Ольга надеялась, писала трогательные письма, достойные издания, читала ежедневно «Известия», думая разыскать, как сказочный клад, затесавшуюся среди «международного положения СССР» и «валютной реформы» амнистию. Она даже наладила приятельские отношения с одним из надзирателей изолятора который, однако, дальше принятия папирос и философического «оно конечно», не шел. Она надеялась, не могла не надеяться, живая, животно окрепшая, полная, голубоглазая, ожидающая рядом с законным мужем другого - настоящего. Романтический чад Харькова перешел теперь в густоту быта, похожего на изобилие молока, даже Михаила делая добротным отцом Кима, супругом, находящимся в длительной отлучке, в некоем дальнем плавании. Она не считала дней и часов, веря, что хватка его рук, что теплота и грузность ее чувства растопят цифру, выдуманную какими-то людьми. Оставаясь одна, она подолгу беседовала с заместителем Михаила, с младенцем, нежно-розовым, как цвет яблони или как заливной поросенок. Ему передавались длительные истории, любовные монологи, сетования и мечты, так и не рассказанные вечно торопившемуся Михаилу. Писк его, столь раздражавший соседей, казался ей разумным, знаком сочувствия и понимания, призывом к бодрости. Она ничуть не удивилась бы, увидав на пороге комнаты Михаила, - до того действенно и горячо было ее ожидание в зимние вечера, когда для Артема существовала только дискуссия, когда за стеной имелись часы, служба, червонцы, изредка «киношка», когда, кроме дискуссий, кроме службы, тяжелыми пластами нарастал и в морозной сухости ожесточался снег этой на редкость исправной зимы.

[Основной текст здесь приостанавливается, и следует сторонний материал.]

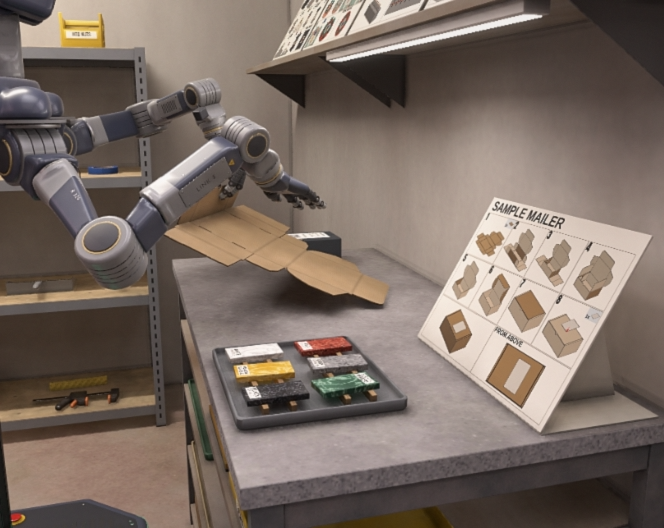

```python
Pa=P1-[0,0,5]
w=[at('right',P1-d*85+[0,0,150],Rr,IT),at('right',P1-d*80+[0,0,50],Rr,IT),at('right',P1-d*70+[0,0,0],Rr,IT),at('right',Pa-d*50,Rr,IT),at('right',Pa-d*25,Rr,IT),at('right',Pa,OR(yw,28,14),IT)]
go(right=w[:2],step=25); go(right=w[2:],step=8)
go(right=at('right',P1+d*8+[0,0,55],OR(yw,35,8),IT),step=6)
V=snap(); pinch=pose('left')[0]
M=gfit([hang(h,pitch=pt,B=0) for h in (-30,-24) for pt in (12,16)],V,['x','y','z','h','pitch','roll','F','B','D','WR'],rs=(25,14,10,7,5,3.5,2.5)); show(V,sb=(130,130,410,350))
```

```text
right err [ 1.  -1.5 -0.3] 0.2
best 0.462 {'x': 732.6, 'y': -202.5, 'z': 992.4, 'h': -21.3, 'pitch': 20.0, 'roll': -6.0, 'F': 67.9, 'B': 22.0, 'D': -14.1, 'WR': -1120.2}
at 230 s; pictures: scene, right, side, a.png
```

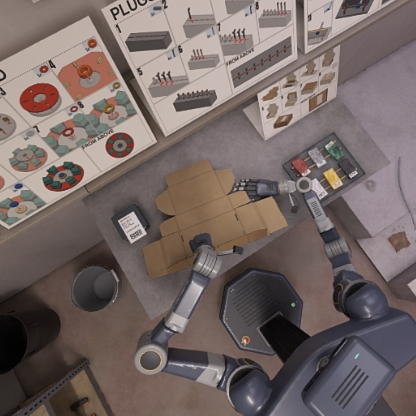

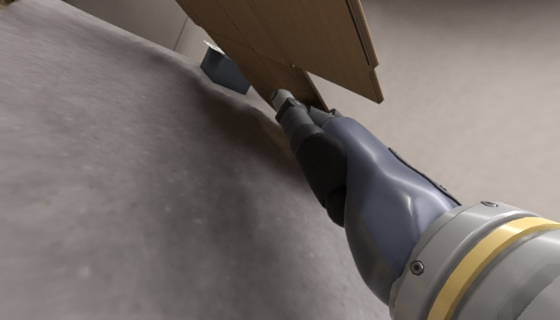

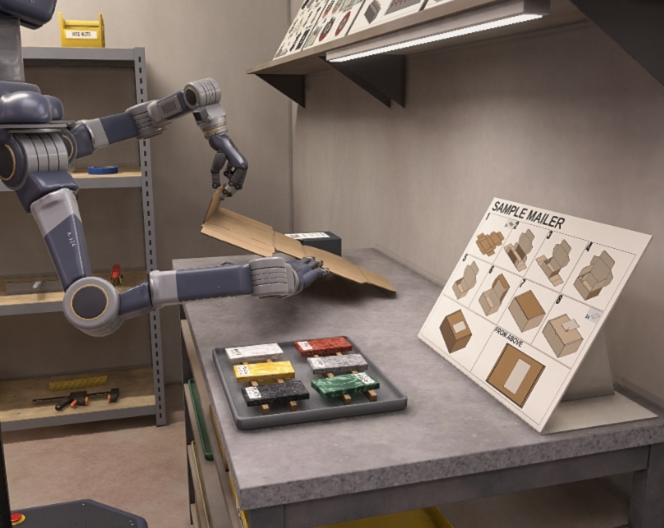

Ждать ей, однако, оставалось недолго. Глушкову тоже предстояло освобождение, как и нам, а с нами и нашим читателям. Нечего медлить, хоть и тяжела подступающая минута. Ясно, что один из таких прыжков должен был как-нибудь закончить историю, раз ни герой, ни судьба (в образе губсуда) не сумели или же не захотели поставить более эффектной точки. Это не выдумка писателя, жаждущего освободиться от ставшего обременительным персонажа. Жизнь сама занимается известной уборкой, с помощью «несчастных случаев» выволакивая прочь еще по инерции передвигающиеся трупы.
Михаила вели в баню. Утро было морозным и ясным, с той иллюзорной солнечностью, которая не раз восхищала русских поэтов своим мнимым весельем, нам же кажется мертвой, пахнущей фенолом и раскиданным ельником, искусственным освещением огромной, хоть и незримой похоронной процессии. Желтый диск, дающий на юге тепло, жизнь, мотовски швыряющий розы и шутки, здесь только значится, числится, чтобы голубизной снега и нестерпимым холодом подчеркивать всю помпезность церемонии. Впрочем, это дело вкуса, и к бане, куда вели нашего героя, отношения не имеет. Скорее уж следует отметить присутствие во дворе Глушкова, доброго фермера, осматривающего свое хозяйство. Солнце сияло. Глушков осматривал, предвиделись шайки и мыло. Что же дальше? Хмурый корпус, в котором помещалась баня? Руки Михаила, после длительного затекания рванувшиеся к желтой точке на небе? Да, все это, еще пожарная лестница, еще душевная спазма, еще веками истребляемая, однако, кажется, вовек неистребимая притягательность той стихии, чье плоское изображение украшало стены тюремного театра. О бессмысленности поступка не приходится говорить. В лучшем случае Михаил достиг бы крыши внутреннего корпуса, отделенной рвами двора от других крыш. Не птицей же он был, чтобы удовольствоваться обозрением окрестностей, чувством высоты или пением. Но мало думавший Михаил на этот раз и вовсе не успел подумать. Он увидел свет и ступеньки, тонкие перекладины, ведущие к диску, дорогу, отличную от обычных коридоров изолятора. Он рванулся, и только. Глоток воздуха, вскрик - иначе нельзя рассматривать этот нелепейший жест. Если в нашем герое еще оставались дробные величины жизни, то это они подкинули его вверх. (Кидая мячик, дети порой втихомолку, как бы стыдясь своей наивности, задумывают: а вдруг полетит...)
Ослабевшие руки жадно впивались в перекладины, подымая пуды тела. От резкости света, от крика Глушкова и надзирателей, от торжественной трудности двадцатиградусного воздуха у Михаила закружилась голова. Ни одной мысли в ней не было. Только где-то (на десятой или пятнадцатой ступеньке) образ необычайного портного, этого оперенного тоской и безумием жаворонка, встал перед ним. Примятин летел зигзагами, усиливая головокружение. Перекладины же, скользкие и обжигавшие пальцы, давались все труднее и труднее. Еще одна, еще немного воздуха, и последний взлет был закончен.